Proving that Myung-hyun wasn’t infected was not really a successful way to increase the suspense and make the infection far more sinister. We already know how the virus spreads and what would happen next; we don’t need the writers to try and cast doubt on how the virus spreads, only to then tell us exactly what we already know. The virus spreads if In-chul coughs or gets his saliva on you, not if he kicks you with his shoe. If there is supposed to be a twist to how the virus will spread, then they could have shown it now, in this episode. Otherwise, I think they could have spent the time trying to track down more leads.

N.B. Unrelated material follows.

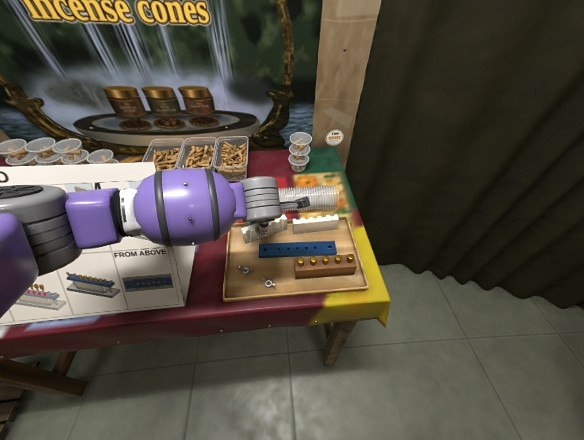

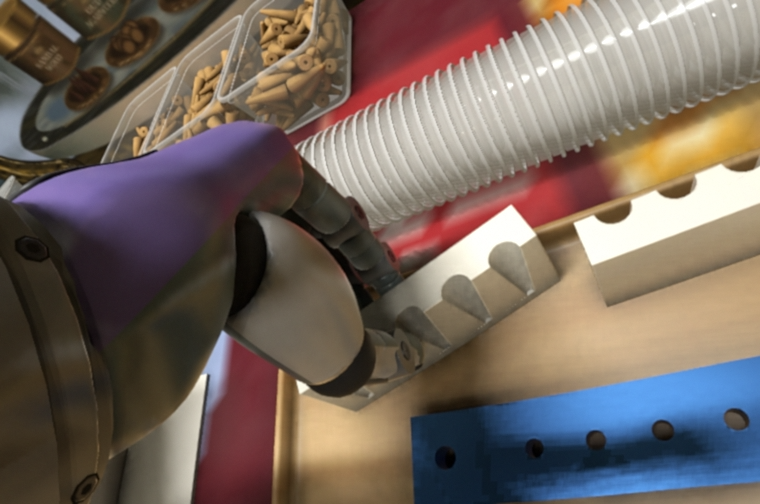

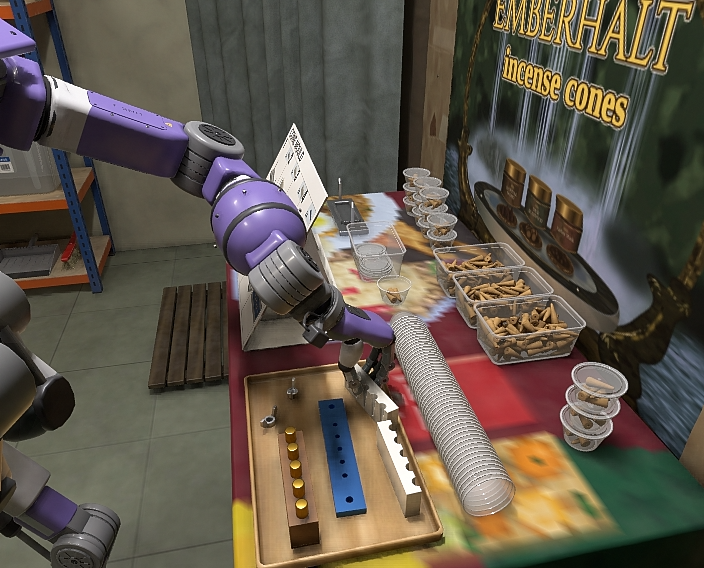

Aside from that, it looks like there’s a huge conspiracy surrounding the virus, and that someone is  – or a group of people are – infecting the population with no qualms of killing innocents in order to make a social statement, to prove a particular point, or to gain power. Instinctively, I think the government might be behind this too, because Do-jin is a suspicious fellow. While I liked the idea of In-chul being the sole killer with the motivation to infect thousands, I guess having a government or a “big brother” figure is far more sinister a threat for CDC than a college student.